I discovered directededge.com today and nearly fell out of my seat. I could not believe my eyes. Here was a company who had erected a basic REST API in front of a library that does some calculations on directed graphs. It’s a neat idea to be sure — I wouldn’t have thought to charge for something like this. But what really surprised me was the pricing. If this idea takes off, these guys are going to make a boat-load of cash.
First, directed graphs. This neat little data structure is what powers the recommendation engines behind Amazon, Netflix, and probably even the “People you may know…” features in popular social networks. It used to be that directed graphs were a pretty interesting and academic problem. However, they’ve long broken out of the ivory tower and the algorithm has become practically a “commodity.” Essentially almost every language probably has some open source library or another for working with directed graphs. So when I saw directededge.com my immediate reaction was, Really? What developer in their right mind would pay for this? You don’t even know how to implement the algorithm yourself to use it!

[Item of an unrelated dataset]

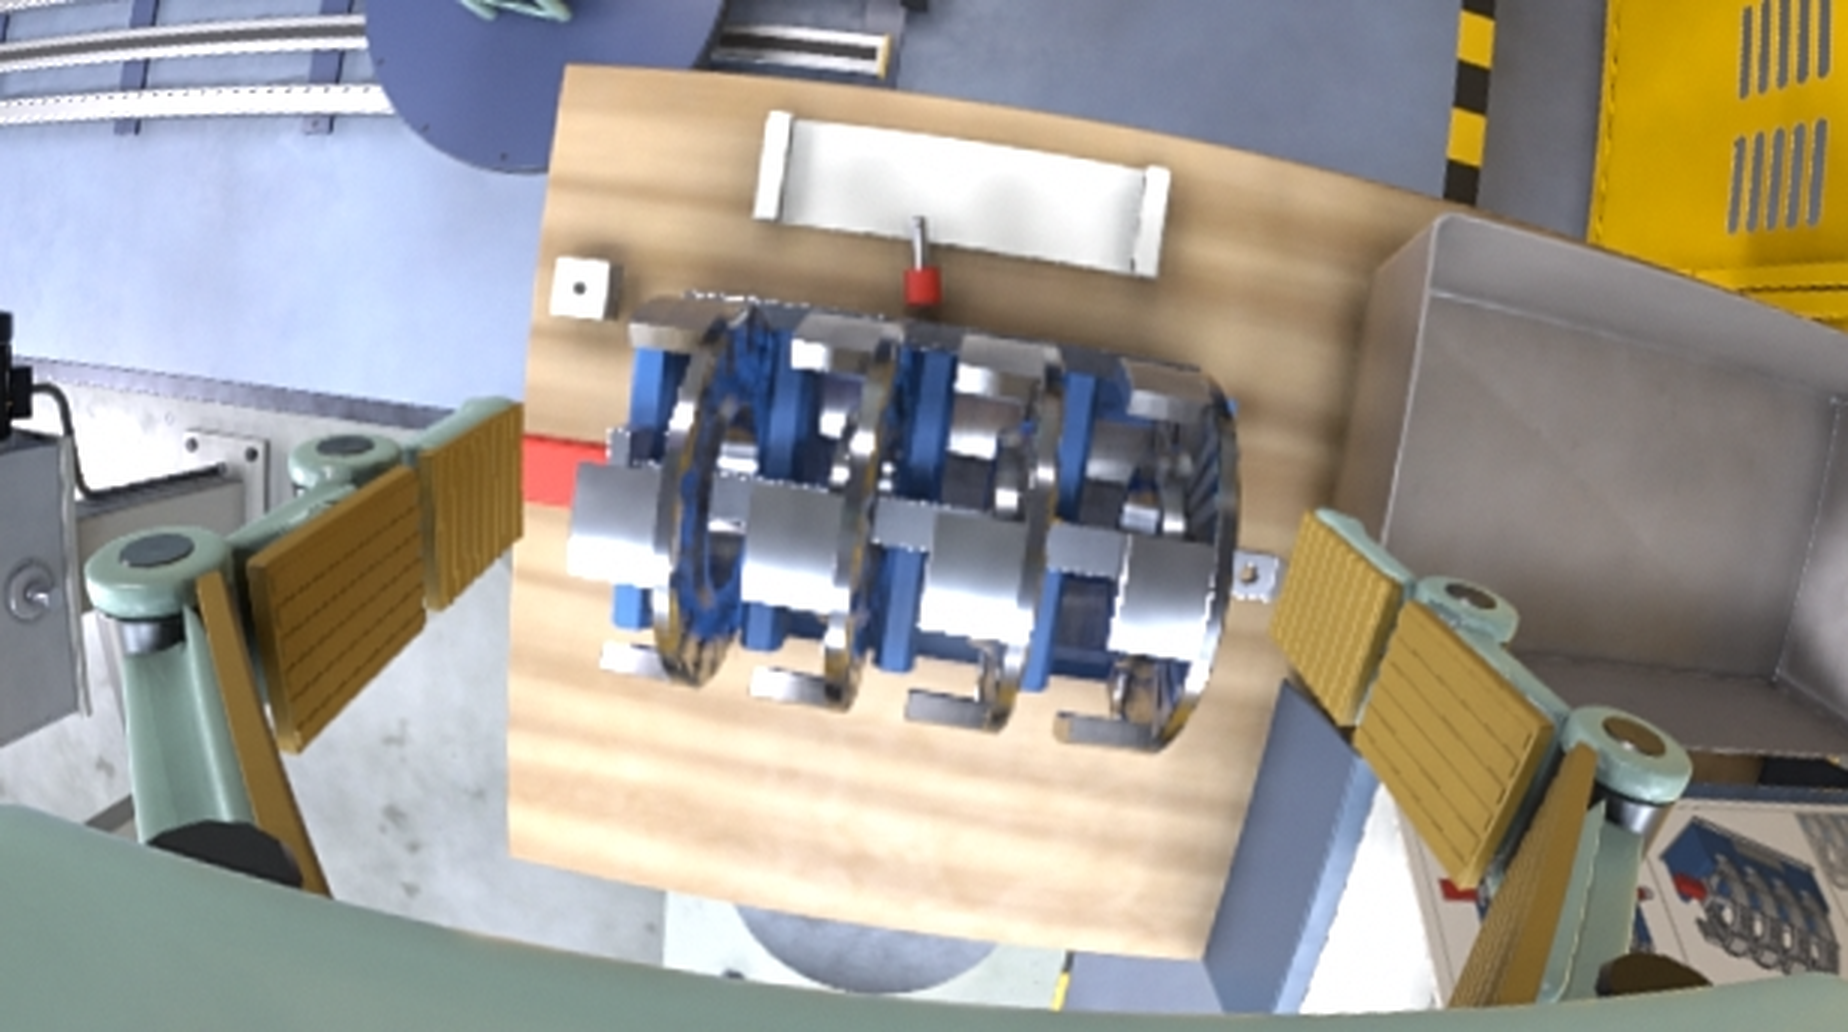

Although, honestly, it’s far better knowing IMO.
But it’s not such a bad idea. First, optimizing a directed graph data-structure and doing calculations on it that are fast requires a fair bit of optimization. This might cost you programmer time and potentially on-going hardware costs depending on how optimized you require your solution to be. Second, there are an increasing number of web technology startups where the founders and developers lack the specialized knowledge required to implement and optimize a directed-graph solution. In their case it’s simply easier to throw their data at an API and let someone else do it. So there is a good chance this might actually work.
Which gets me to thinking what other algorithms could we sell? Is this a good thing? Are we in a new era where even applications themselves are composed of services located elsewhere on the web?